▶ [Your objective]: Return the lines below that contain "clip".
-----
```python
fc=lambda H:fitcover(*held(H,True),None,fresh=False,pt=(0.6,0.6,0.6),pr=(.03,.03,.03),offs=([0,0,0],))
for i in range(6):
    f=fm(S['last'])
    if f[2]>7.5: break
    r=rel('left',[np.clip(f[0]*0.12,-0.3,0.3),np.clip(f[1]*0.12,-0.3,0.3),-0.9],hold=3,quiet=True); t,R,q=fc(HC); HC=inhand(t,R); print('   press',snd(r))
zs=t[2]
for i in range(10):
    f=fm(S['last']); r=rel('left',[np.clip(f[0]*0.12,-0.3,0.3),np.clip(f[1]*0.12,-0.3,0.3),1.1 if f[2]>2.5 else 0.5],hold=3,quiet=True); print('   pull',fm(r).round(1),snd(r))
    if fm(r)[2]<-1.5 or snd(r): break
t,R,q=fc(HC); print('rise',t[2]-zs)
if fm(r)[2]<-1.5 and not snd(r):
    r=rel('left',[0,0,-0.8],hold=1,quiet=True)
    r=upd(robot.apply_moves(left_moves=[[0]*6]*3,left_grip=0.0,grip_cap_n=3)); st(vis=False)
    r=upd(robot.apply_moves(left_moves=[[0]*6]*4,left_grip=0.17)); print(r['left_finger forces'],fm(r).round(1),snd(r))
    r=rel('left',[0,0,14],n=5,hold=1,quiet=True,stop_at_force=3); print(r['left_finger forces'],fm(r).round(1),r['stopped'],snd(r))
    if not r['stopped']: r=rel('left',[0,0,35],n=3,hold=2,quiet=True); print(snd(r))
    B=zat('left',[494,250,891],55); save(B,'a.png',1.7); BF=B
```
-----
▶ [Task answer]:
    r=rel('left',[np.clip(f[0]*0.12,-0.3,0.3),np.clip(f[1]*0.12,-0.3,0.3),-0.9],hold=3,quiet=True); t,R,q=fc(HC); HC=inhand(t,R); print('   press',snd(r))
    f=fm(S['last']); r=rel('left',[np.clip(f[0]*0.12,-0.3,0.3),np.clip(f[1]*0.12,-0.3,0.3),1.1 if f[2]>2.5 else 0.5],hold=3,quiet=True); print('   pull',fm(r).round(1),snd(r))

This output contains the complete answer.